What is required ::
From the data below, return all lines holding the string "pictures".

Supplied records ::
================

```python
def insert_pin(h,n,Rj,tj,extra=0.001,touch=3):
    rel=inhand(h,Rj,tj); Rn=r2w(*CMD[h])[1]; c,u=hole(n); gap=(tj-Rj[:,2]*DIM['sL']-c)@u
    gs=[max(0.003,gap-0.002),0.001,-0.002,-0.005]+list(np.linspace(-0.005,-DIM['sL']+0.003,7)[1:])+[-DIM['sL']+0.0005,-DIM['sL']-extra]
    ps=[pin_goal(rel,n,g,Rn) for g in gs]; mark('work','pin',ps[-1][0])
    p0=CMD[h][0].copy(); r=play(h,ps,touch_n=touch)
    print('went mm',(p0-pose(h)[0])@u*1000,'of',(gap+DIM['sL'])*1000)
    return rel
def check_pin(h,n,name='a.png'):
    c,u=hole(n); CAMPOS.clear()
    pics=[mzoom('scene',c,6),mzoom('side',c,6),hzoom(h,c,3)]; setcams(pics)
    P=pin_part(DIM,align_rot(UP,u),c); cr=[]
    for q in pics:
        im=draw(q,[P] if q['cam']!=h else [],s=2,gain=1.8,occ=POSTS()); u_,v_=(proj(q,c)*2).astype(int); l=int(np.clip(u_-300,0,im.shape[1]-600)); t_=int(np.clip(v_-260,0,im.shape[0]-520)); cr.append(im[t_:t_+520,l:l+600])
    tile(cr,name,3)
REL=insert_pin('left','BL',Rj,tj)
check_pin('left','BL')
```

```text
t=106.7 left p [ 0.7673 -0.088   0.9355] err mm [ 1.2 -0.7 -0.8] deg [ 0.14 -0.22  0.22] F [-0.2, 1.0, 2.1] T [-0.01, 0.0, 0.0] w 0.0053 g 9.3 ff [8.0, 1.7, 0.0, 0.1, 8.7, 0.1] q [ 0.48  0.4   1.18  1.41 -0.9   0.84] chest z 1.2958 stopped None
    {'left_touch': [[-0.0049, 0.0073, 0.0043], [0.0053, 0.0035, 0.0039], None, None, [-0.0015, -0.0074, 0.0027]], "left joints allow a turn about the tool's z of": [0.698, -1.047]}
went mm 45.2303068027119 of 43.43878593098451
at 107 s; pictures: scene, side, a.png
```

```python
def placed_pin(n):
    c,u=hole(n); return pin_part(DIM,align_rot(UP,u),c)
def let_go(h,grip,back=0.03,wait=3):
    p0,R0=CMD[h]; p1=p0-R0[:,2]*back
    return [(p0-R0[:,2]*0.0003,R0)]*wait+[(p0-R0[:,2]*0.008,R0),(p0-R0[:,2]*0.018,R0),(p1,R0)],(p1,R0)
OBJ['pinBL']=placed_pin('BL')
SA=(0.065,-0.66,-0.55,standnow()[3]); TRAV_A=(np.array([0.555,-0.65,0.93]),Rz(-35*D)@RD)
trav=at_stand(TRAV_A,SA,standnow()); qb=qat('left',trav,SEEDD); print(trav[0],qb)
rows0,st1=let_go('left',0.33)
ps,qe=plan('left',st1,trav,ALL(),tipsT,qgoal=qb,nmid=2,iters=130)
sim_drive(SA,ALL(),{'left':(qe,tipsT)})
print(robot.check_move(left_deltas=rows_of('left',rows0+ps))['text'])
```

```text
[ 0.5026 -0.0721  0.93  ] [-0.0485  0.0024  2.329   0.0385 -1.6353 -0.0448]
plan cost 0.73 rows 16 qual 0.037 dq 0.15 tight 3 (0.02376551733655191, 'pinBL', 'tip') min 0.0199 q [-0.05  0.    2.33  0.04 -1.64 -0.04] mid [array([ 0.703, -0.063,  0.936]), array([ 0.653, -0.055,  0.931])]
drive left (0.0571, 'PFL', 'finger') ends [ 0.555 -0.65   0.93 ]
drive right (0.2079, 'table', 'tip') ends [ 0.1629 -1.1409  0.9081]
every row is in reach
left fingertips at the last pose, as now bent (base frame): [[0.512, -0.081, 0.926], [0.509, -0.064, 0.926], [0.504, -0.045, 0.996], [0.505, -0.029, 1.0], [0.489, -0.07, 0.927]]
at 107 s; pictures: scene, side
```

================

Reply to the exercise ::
at 107 s; pictures: scene, side, a.png
at 107 s; pictures: scene, side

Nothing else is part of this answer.